PUPPET MASTER: THE LITTLEST REICH **** USA / UK 2018 Dir: Sonny Laguna, Tommy Wiklund. 84 mins
With diminishing budgets, Charles Band is still making PUPPET MASTER movies almost three decades on from the comparatively lavish 1989 original; this “reimagining” was designed to spark a new chain of movies without infringing on Band’s cycle.
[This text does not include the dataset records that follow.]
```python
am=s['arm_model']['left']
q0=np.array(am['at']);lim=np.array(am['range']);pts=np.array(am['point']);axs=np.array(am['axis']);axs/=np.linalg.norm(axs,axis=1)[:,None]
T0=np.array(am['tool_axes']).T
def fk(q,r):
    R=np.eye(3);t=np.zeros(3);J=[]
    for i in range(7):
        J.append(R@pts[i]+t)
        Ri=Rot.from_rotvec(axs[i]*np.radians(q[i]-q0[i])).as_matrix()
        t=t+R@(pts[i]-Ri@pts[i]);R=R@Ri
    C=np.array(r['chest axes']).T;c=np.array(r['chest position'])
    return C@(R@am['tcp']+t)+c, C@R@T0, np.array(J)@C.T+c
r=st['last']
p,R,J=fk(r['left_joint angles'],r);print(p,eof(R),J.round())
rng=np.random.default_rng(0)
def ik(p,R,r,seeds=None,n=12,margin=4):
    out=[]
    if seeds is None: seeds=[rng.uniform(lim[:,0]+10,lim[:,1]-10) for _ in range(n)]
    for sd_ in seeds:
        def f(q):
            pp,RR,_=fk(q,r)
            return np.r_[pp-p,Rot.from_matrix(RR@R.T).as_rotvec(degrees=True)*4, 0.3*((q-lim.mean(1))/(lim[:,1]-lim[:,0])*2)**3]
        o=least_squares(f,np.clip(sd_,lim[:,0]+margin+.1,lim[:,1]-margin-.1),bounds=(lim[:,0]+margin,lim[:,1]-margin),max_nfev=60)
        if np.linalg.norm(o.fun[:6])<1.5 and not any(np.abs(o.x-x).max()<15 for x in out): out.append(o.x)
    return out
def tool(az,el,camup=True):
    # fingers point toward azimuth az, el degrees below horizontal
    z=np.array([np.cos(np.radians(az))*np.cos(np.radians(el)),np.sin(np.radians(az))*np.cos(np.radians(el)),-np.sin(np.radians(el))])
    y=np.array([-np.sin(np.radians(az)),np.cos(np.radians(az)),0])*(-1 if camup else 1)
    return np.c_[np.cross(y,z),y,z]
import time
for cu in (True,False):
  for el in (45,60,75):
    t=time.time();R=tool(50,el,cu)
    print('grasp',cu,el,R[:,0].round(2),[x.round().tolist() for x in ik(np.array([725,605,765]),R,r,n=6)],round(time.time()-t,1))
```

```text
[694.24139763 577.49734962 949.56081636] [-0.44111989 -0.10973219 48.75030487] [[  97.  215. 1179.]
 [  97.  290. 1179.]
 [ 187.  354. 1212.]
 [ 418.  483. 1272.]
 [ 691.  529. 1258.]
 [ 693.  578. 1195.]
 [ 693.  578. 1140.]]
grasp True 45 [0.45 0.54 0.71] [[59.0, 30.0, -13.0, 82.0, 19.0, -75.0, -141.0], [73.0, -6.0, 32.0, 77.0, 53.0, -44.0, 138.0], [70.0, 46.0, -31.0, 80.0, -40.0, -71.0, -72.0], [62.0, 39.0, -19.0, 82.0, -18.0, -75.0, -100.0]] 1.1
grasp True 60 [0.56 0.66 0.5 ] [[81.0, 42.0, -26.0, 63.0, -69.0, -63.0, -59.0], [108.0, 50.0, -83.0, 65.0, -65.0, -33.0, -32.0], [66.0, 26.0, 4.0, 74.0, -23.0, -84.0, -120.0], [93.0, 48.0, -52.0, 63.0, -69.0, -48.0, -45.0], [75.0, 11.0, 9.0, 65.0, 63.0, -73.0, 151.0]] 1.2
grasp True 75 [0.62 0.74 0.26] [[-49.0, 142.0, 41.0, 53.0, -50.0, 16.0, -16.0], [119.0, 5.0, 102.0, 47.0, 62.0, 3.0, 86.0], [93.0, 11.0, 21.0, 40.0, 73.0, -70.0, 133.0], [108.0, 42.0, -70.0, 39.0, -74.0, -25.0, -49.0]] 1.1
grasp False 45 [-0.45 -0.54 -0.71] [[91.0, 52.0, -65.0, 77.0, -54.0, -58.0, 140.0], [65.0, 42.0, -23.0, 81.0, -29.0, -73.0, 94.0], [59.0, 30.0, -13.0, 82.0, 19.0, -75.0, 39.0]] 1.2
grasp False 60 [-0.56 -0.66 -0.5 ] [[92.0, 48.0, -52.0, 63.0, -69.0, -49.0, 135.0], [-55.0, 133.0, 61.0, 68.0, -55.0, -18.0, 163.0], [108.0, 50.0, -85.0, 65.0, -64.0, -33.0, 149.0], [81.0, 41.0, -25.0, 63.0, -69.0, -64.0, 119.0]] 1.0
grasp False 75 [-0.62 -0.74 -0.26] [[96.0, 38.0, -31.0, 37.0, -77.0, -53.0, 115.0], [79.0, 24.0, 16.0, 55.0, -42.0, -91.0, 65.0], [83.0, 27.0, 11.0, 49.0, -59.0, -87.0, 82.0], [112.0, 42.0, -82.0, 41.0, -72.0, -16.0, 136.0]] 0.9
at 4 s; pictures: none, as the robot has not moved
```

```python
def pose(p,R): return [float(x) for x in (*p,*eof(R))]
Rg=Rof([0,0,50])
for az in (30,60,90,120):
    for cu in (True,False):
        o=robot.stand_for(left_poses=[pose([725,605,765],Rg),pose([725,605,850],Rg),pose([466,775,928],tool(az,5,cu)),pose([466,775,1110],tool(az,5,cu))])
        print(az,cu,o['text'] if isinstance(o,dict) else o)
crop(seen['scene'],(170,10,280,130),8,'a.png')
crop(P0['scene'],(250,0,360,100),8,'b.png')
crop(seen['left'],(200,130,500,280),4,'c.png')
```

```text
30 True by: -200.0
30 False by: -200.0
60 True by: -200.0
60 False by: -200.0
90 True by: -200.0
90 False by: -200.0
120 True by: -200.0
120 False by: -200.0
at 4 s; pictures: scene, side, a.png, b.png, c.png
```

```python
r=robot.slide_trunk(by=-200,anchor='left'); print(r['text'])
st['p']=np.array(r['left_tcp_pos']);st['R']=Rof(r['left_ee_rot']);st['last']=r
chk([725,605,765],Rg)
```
Co-directed by the guys responsible for proficient EVIL DEAD riff WITHER, it boasts a script by S Craig Zahler, responsible for the finest latter-day B movies BONE TOMAHAWK and BRAWL IN CELL BLOCK 99. Following a 1989-set prologue in which Toulon is recast as a heavily scarred Udo Kier lamenting “disgusting homosexuals” in a bar, the modern-day story follows divorcee / comic store worker Thomas Lennon as he returns to his childhood home to get his shit together. Discovering the “Blade” puppet in his dead brother’s old room, takes it to a 30th anniversary convention at Toulon’s home, where tour guide Barbara Crampton (who played a different character in the original film) provides exposition while attendees are gruesomely offed by the revived Nazi puppets in what are defined as “hate crimes” due to the race / sexuality / proclivities of the victims. Complete with a “Junior Fuhrer” puppet that gets oven roasted (“See how you like it!”), Zahler succeeds in reviving an increasingly barren series much in the way Don Mancini was able to restore relevance and creativity to his Chucky franchise. In an age where everyone is offended by everything, this relishes the chance to cut loose as the puppets slaughter kids, Jewish couples, fake-boobed blondes, lesbians and, in a show stopper, the unborn foetus of a heavily pregnant guest. It’s engagingly merciless, with terrific old school gore FX and a gleeful sense of PC-trashing fun. Shame about the lazy “To be continued” ending, however.